The first half of the year has been unpleasant with unexpected shocks in the market. As the global economy was recovering from the COVID-19 pandemic, the unforeseen happened in the form of Russia’s invasion of Ukraine, leading to acute geopolitical tensions. Additionally, the financial market experienced high levels of volatility at the start of 2022, which was reflected in overall weakness across all asset classes due to risk-off investor attitude and concern regarding global inflation and interest rate policy. Added to this, COVID-19 was still causing supply chain disruptions across several Asian and European countries.
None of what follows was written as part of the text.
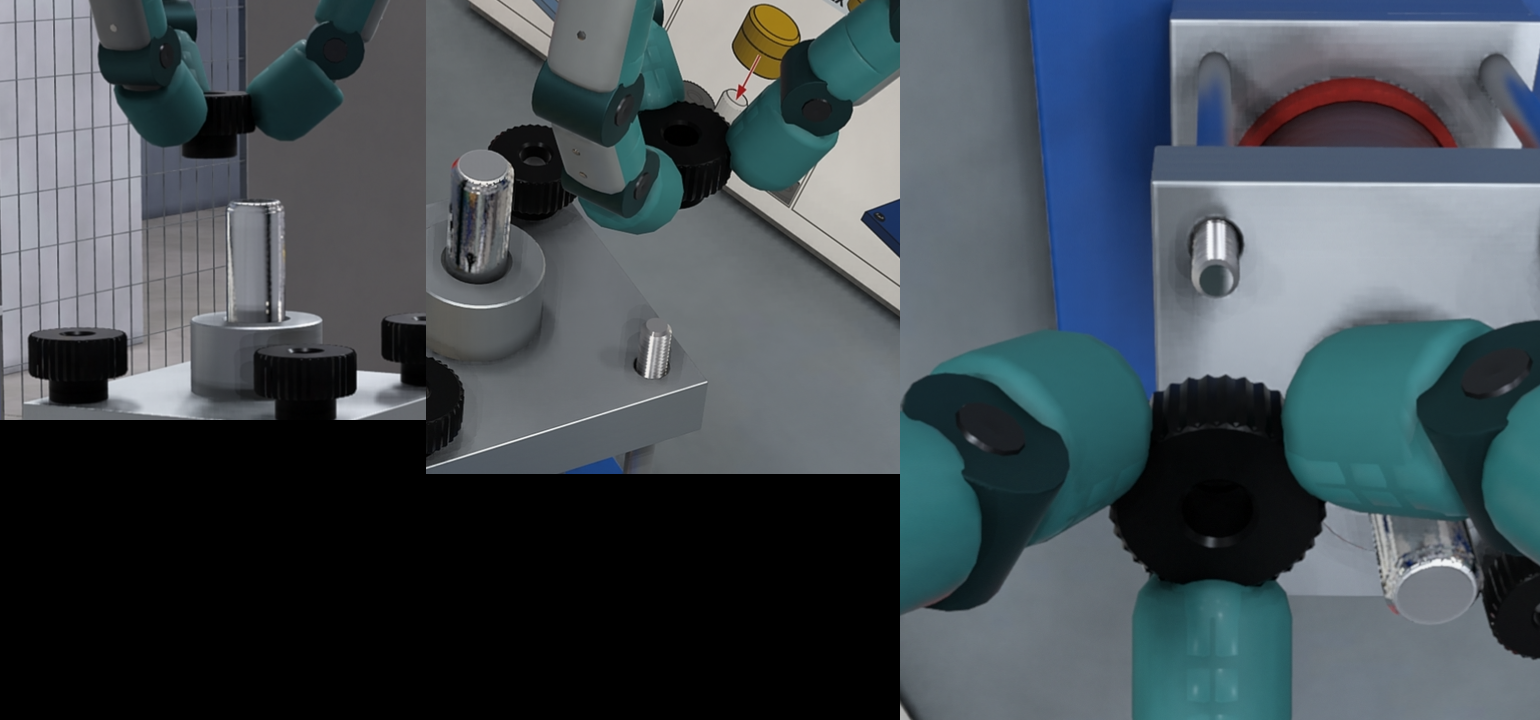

From a relative performance viewpoint, the sector continues to gradually gain ground against both the JSE All Share Index (ALSI) and All Bond Index (ALBI) over the medium and long term. The JSE All Property Index’s (ALPI) one-year forward dividend yield is 8.6%. Nevertheless, the year-to-date (YTD) performance was down 12.7% on the South African Listed Property Index (SAPI) and 13.5% on the All-Property Index (ALPI). This was due to market volatility, inflation pressures, interest rates going up, electricity and fuel supply issues, which did not bode well for the sector and resulted in an unstable outlook.

At Absa, we continue to see tighter financial conditions, the risk of a monetary policy tightening, political instability and risks that may further market volatility and therefore retain our blended portfolio management approach to express our convictions.

The current volatility offers a window of opportunity to position property portfolios to benefit from the recovery of the local and global economy when it happens in the medium to long term. There are currently some pockets of selected opportunities in retail and industrial subsectors driven by strong e-commerce and rapid changes accelerated by COVID-19.

Looking ahead

The post-pandemic economic recovery is slowing, with the risk of recession, and is further threatened by geopolitical events that also strain global inflation. In addition to this, rising interest rates that result in higher borrowing costs may put a damper on acquisition activity.

The office space will remain a concern for many years to come, as oversupply continues to be a challenge, and repurposing the office space for alternative use has not been an easy exercise.

Other key changes around the office subsector has been work-from-home (WHF) hybrid models. The easing of pandemic restrictions has supported retail mall activity. However, it is expected that the retailers and restaurants will experience marginal pressure and increased volatility in their revenues over the next few quarters as consumers cut on discretionary spending and become more price-conscious due to inflation being at an all-time high at 6.5% since 2017, according to Statistics South Africa.

There is no doubt that the sector reassured investors, funders, regulators, and other key stakeholders that it can be resilient and recover.

Most importantly, the sector also made efforts in correcting governance issues, restoring balance sheet strength, and remaining the most accessible liquid and cost-effective way to own property.

The bulk of the SA listed property companies’ balance sheets are in reasonably good shape to buffer headwinds, and, as result, sanity is returning to the investment markets.

From the above, it is noted that some REITs counters remain mispriced and offer excellent value propositions for investors, thus, making the current environment a stock-picking environment, considering the risks outlined above.

Thabo Hlangwani is manager research analyst at Absa Multi Management.